Back in 1996, Paul Allen pledged to put $20 million toward a 42-acre park known as the Commons. Voters--slated to pay ony about $34 each per year over five years-- rejected the idea. They believed the Commons was really a condo-developer ploy to hijack South Lake Union and displace businesses.

Fast-forward. Today, Allen is backing a plan to turn South Lake Union into a business hub. Surprise: The same naysayers smell a development ploy to hijack the neighborhood.

The contradictions? irony? hypocrisy? of this grating, knee-jerk, provincial anti-Allen position was exposed last week when South Lake Union property owner Mike Foley, the pro-neighborhood-business poster boy who penned an anti-Commons statement in the Seattle Times in '96, sold all his South Lake Union holdings to Allen. Rather than paying for a public park, Allen's $20 million simply went to Foley last week--buying three key acres.

Foley says his anti-Commons position in '96 doesn't contradict his sellout to Allen today. His argument back then was that South Lake Union should be used for business--a way to spark economic growth in the city--and not used for a park that drains public revenue. Selling land to Allen today, Foley told me, fits with that philosophy because Allen's current plan is to overhaul South Lake Union into a business park.

While I think Foley was wrong to argue against the Commons--nixing the park didn't exactly save the South Lake Union manufacturing base (with many people selling out to Allen anyway, and tenants leaving, employment has declined nearly 10 percent in South Lake Union in the past few years), at least Foley's consistent.

I can't say the same for the anti-Allen naysayers.
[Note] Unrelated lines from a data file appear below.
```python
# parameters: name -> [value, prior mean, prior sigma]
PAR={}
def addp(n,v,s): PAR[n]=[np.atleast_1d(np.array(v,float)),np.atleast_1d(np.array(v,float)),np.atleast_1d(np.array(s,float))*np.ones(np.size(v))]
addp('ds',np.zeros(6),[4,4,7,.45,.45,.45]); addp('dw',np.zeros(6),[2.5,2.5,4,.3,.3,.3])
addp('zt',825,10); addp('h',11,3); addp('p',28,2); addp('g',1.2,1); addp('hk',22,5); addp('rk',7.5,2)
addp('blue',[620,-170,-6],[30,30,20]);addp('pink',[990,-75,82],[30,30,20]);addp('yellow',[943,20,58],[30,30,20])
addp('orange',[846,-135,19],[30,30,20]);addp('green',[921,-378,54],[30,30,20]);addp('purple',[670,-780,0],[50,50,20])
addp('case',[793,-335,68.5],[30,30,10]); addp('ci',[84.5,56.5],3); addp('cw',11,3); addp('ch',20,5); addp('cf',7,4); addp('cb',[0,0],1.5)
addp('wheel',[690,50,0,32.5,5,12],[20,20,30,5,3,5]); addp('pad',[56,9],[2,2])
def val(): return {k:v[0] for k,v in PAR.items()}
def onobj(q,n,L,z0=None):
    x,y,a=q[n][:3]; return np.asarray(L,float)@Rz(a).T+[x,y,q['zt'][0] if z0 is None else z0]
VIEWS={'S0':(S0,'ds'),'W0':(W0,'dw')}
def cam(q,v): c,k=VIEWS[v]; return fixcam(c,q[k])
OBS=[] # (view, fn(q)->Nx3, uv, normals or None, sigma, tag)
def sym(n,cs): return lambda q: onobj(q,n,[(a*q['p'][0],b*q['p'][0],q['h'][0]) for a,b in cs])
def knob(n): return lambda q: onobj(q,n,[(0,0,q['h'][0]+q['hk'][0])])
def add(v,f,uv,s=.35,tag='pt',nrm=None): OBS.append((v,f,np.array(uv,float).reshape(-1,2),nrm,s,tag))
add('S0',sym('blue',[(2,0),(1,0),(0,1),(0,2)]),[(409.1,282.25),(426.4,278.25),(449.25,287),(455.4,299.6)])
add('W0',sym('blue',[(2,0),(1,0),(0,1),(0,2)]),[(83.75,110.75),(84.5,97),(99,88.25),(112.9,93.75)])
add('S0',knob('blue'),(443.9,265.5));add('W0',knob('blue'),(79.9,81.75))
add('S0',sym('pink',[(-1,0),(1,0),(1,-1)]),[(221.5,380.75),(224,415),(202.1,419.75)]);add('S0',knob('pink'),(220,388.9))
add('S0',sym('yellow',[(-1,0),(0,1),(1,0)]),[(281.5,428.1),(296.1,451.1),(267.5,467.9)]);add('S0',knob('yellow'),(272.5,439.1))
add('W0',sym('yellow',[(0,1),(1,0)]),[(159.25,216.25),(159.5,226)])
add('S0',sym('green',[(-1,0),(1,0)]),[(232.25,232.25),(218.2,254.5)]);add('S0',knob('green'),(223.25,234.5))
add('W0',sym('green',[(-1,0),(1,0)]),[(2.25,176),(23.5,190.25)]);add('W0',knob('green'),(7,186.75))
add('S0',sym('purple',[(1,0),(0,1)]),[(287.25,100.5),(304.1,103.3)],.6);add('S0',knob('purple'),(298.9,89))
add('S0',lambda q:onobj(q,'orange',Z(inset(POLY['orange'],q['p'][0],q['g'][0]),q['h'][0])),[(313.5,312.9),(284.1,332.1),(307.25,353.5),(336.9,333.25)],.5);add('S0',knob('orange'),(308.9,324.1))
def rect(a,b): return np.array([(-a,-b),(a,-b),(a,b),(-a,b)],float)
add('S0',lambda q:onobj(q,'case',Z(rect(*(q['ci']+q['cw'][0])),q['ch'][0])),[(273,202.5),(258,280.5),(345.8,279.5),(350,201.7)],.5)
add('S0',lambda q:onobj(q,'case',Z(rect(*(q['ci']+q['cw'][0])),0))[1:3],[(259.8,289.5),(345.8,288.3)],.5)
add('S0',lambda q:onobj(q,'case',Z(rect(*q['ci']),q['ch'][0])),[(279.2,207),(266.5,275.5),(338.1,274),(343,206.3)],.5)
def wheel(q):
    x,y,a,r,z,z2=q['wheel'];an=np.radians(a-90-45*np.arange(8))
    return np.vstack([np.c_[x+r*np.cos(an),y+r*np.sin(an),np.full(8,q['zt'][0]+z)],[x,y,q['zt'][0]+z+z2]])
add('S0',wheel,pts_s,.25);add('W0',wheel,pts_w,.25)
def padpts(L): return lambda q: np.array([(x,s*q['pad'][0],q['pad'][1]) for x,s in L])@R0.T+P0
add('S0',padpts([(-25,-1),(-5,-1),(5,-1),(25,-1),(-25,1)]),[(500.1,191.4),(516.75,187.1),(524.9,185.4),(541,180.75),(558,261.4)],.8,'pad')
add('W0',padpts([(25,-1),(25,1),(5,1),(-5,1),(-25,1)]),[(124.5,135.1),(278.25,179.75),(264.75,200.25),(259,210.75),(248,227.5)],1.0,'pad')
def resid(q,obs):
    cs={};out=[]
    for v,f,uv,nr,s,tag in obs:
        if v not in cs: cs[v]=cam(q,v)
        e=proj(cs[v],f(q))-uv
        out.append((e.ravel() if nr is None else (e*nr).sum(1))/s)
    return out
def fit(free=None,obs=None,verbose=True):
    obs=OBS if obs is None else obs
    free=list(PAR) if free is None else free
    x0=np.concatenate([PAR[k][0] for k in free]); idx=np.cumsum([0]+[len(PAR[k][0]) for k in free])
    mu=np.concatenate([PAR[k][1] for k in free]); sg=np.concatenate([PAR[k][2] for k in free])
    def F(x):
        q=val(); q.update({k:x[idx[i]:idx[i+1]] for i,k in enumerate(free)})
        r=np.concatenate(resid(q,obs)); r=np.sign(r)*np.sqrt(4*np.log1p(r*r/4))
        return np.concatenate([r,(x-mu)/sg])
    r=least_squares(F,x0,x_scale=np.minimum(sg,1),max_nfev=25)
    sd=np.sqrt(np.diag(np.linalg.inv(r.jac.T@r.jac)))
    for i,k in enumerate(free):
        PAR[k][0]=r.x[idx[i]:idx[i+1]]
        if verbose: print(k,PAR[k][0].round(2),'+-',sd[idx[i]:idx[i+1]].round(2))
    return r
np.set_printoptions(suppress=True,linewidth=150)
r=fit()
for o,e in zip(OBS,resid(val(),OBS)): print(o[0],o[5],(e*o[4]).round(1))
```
They didn't want a public park because it was bad for business, but they don't want a business park either. The only common denominator is blind Allen-phobia. Pretty stupid.

Foley's departure from the fold highlights the flawed logic of the current anti-Allen crowd. His departure is also a bit of comeuppance for these same folks, who rejected the Commons on the grounds that it was just a Paul Allen plot. Instead of getting a public park connecting South Lake Union to downtown, the stage is now set to build a corporate park--complete with, you guessed it, condos--and a trolley (not green space) connecting South Lake Union to downtown.

The pro-Commons editorial that ran alongside Foley's anti-Commons editorial in 1996 was decidedly prescient on this possibility. Pro-Commons guy Peter Steinbrueck wrote at the time, "Will we allow developers to seize the South Lake Union area and build a solid wall of buildings, stretching from downtown to the lake shore? Or, will we save it for green grass, trees and open space?" Foley answered that question last week when he, like others have done since the Commons failed, sold out to Allen.